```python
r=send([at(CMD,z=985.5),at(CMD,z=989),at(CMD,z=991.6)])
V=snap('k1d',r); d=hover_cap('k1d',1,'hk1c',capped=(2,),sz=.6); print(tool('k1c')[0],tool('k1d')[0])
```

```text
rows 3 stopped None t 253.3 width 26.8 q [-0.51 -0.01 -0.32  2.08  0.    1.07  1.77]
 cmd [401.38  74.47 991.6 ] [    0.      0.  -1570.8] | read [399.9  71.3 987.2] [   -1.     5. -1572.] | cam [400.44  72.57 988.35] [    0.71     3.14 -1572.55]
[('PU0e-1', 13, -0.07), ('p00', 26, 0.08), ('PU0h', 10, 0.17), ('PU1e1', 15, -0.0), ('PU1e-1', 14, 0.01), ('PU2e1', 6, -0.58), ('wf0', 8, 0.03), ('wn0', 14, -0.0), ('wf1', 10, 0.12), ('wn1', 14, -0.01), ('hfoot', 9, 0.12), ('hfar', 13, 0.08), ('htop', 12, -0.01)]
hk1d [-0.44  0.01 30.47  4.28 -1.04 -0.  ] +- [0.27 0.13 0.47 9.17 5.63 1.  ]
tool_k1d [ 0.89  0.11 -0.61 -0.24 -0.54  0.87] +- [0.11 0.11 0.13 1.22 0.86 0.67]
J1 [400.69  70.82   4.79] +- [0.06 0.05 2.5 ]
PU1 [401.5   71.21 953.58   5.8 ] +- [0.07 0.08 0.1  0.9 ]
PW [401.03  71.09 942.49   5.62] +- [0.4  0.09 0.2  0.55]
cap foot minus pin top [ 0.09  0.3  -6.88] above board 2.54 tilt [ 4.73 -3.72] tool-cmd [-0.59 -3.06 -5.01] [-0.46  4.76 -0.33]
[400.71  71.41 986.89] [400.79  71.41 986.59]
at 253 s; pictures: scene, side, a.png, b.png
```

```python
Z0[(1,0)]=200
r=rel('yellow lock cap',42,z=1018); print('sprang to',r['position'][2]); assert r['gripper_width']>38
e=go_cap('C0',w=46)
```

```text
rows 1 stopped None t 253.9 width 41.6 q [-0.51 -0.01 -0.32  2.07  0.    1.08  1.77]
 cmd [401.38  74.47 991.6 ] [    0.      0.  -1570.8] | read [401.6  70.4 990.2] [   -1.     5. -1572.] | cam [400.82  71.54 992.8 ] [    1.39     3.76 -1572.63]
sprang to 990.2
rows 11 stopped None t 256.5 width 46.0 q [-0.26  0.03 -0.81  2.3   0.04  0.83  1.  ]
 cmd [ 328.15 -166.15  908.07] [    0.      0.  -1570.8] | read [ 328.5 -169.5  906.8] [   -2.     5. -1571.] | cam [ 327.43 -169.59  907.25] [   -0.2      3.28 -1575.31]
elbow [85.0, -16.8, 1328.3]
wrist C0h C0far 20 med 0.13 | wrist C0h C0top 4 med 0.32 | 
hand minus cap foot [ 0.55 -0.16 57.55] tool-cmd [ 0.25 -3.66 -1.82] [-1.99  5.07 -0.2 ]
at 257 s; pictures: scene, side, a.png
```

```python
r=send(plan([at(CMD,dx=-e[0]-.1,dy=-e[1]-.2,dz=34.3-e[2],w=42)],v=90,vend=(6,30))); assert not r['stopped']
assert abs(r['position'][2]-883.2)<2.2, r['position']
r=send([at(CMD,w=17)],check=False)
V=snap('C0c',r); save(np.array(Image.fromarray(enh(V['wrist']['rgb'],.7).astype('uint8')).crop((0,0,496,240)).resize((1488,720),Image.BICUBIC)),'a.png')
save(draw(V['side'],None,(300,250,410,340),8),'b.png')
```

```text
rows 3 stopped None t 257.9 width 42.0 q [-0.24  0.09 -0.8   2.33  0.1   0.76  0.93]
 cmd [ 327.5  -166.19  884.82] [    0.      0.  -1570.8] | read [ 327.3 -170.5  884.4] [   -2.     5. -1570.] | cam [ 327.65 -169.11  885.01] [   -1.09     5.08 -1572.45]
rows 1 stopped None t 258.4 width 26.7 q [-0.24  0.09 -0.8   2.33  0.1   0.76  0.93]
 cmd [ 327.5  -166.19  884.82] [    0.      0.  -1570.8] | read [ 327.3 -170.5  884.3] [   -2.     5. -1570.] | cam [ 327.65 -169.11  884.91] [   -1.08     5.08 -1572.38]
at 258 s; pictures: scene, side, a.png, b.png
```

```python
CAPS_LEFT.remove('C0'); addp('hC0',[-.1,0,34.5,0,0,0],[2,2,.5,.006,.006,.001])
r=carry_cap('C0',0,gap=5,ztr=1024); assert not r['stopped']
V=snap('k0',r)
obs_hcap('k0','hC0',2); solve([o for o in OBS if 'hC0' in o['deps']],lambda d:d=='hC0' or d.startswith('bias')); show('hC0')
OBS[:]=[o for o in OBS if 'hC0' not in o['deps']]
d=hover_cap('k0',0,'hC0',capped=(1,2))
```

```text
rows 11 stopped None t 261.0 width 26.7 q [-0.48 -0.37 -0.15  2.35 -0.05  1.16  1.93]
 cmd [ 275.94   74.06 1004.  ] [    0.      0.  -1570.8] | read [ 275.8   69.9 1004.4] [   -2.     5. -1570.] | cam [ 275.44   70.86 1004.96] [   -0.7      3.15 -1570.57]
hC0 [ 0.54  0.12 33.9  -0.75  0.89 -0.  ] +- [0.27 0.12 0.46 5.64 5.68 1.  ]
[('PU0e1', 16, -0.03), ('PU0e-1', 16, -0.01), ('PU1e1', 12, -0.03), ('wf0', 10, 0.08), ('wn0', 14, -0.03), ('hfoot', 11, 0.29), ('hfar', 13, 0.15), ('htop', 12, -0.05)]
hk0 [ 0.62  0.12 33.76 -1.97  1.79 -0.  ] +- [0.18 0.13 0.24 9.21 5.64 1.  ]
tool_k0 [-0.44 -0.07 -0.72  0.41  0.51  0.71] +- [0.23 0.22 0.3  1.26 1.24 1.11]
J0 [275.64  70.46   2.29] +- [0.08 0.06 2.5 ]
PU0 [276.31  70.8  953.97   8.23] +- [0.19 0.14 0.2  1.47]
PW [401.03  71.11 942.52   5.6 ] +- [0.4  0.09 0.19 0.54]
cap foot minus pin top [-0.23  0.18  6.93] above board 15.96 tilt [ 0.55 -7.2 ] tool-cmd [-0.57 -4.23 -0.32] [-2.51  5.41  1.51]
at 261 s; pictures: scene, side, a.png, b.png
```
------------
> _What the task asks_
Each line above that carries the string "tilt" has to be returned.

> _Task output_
cap foot minus pin top [ 0.09  0.3  -6.88] above board 2.54 tilt [ 4.73 -3.72] tool-cmd [-0.59 -3.06 -5.01] [-0.46  4.76 -0.33]
cap foot minus pin top [-0.23  0.18  6.93] above board 15.96 tilt [ 0.55 -7.2 ] tool-cmd [-0.57 -4.23 -0.32] [-2.51  5.41  1.51]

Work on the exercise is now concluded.